The iPad 3 was the first iOS device to get long term evolution (LTE) 4G networking, though with support for only a few areas. The iPad 4 greatly expanded the LTE footprint, and now the iPad Air takes it about as far as current generation technology allows. In other words, it supports more segments of more bands in more places. Here's the official cellular networking support, according to Apple:

  • UMTS/HSPA/HSPA+/DC-HSDPA (850, 900, 1700/2100, 1900, 2100 MHz); GSM/EDGE (850, 900, 1800, 1900 MHz)
  • CDMA EV-DO Rev. A and Rev. B (800, 1900 MHz)
  • LTE (Bands 1, 2, 3, 4, 5, 7, 8, 13, 17, 18, 19, 20, 25, 26)

Apple keeps an updated list of the countries and carriers with official iPad LTE support.

Over the last week and a half of tests, I've gotten roughly the same speed as I've always gotten with iPads on Rogers LTE network in my area, between 35 and 55mbps, with occasional dips down into the 20s and peaks up in the 60s. With tethering, which seems to be provisioned differently than on-board LTE, I've been getting between 75 and 95mbps. Since, even at its thinner size, the iPad Air maintains the same battery performance as previous iPads - some 24hrs - it remains the single best Wi-Fi Hotspot I've ever owned.

U.S. Assisted Global Positioning System (GPS) and Russian Global Navigation Satellite System (GLONASS) remain exclusive to the cellular iPad models.

The iPad Air is now the first iOS device to get multiple-input and multiple-output (MIMO) Wi-Fi.
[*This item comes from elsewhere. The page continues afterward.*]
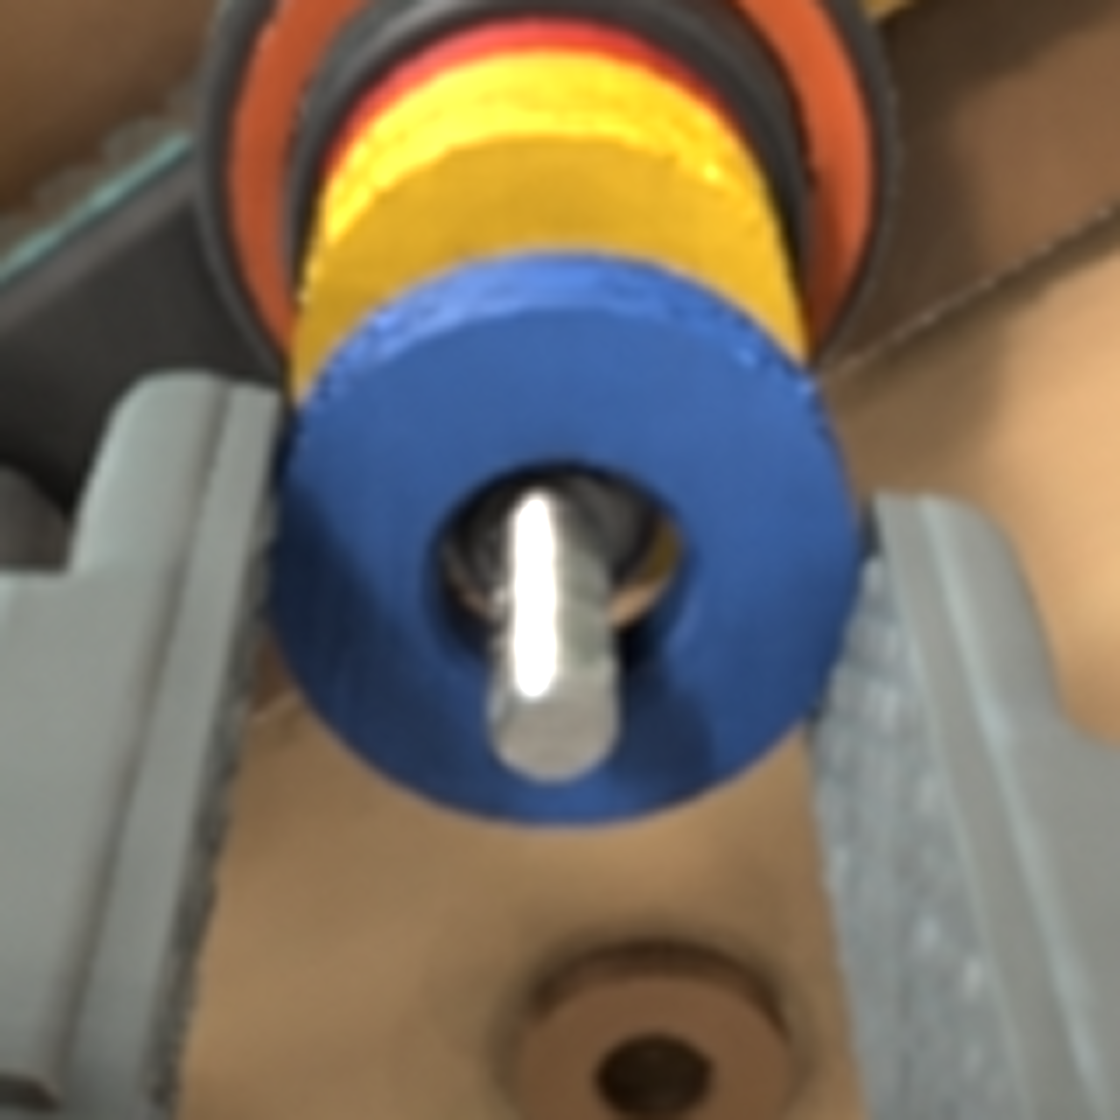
That means there's support for multiple antennas for both transmission and receipt, and the iPad can intelligently choose between them to ensure the best signal possible. Theoretically it should allow the iPad to get and stay connected better. In practice, this has been my experience. iPad Air Wi-Fi has been rock-solid.
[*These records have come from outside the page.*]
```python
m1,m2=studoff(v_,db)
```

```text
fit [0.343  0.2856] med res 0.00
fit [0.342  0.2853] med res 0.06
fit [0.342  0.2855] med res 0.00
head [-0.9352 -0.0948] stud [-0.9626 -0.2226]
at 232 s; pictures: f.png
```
Unfortunately, the iPad Air didn't get faster 802.11ac Wi-Fi, which Apple now supports with the Mac and with their Airport routers and Time Capsules. 802.11ac isn't widespread yet, but it would help with race-to-sleep, letting data transfer quickly so it can power down quickly. If it was an either/or choice, MIMO will likely help more people more of the time, and hopefully next year will provide for both.

Bluetooth is still 4.0 Low Energy (LE), which isn't a problem because that's still the state-of-art. What'll be interesting is what Apple does with it, including direct device setup, game controllers, iBeacons, and more.

iPad Air and iOS 7

iOS 7, while spatially identical to previous versions, is a radical rethinking and redesign of many of the core concepts and priorities of Apple's mobile operating system. Built on a physics and particle engine, it uses layers and blurs to hint at depth, rips away textures and boundaries in deference to content, and focuses on unified palettes, alignments, and typography to enhance clarity. Change is hard. People are adverse to it, and sometimes with good reason. Objectively, there can be clear wins or opportunities for a better, brighter future, yet subjectively, things can just look and feel wrong.
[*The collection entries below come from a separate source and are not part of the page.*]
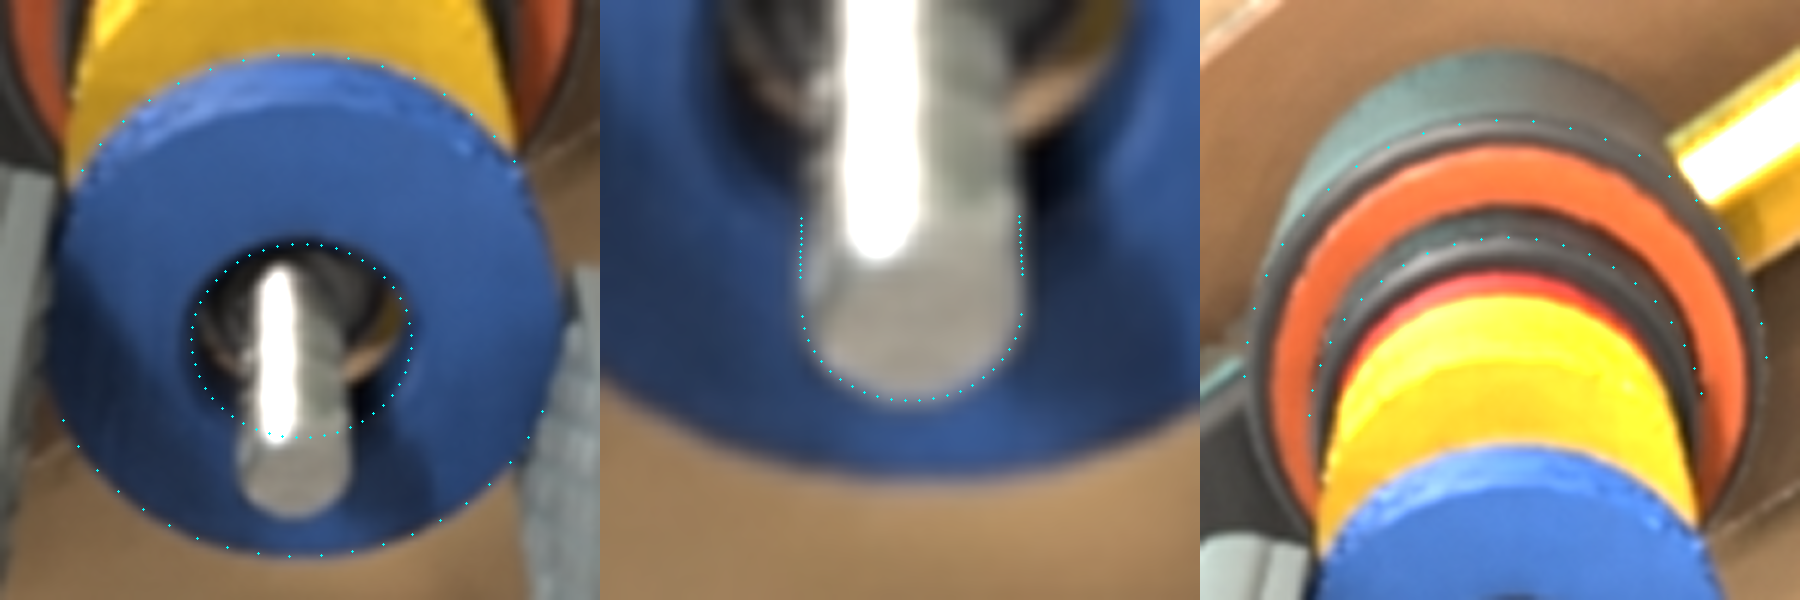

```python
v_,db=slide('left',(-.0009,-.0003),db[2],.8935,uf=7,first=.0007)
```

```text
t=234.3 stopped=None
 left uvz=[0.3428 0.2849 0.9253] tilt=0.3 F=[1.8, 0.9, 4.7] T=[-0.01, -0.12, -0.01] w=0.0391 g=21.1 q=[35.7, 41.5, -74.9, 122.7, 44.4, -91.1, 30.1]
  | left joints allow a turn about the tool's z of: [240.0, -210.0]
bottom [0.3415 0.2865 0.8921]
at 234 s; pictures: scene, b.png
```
For some, iOS 7 represents the first, true post-iPad version of iOS - something considered with the iPad in mind, taking better use of its larger canvas, and what it enables. For others, iOS 7 seems rushed on the iPad, and smacks of the very stretched-out-phone interface Apple has historically mocked on Android.

A case can be made for both. Apple changed directions back in November and then sprinted full out at the June beta deadline. And they missed it for the iPad. It shipped 2 weeks later. Even so, like the iPhone version, some parts of it are breathtakingly beautiful. Others still look unfinished. Many are somewhere in between.

Overlays in particular, from the Notification Center and Siri redesigns to the all-new Control Center, seem to still be in search of their proper scale and information density.

Photo Booth, the only iPad exclusive built-in app, has been updated to match the rest of iOS 7, though it's simple enough the changes don't make much difference.

Here's a static glimpse of how the rest of the built-in apps, redesigned for iOS 7, look on the iPad.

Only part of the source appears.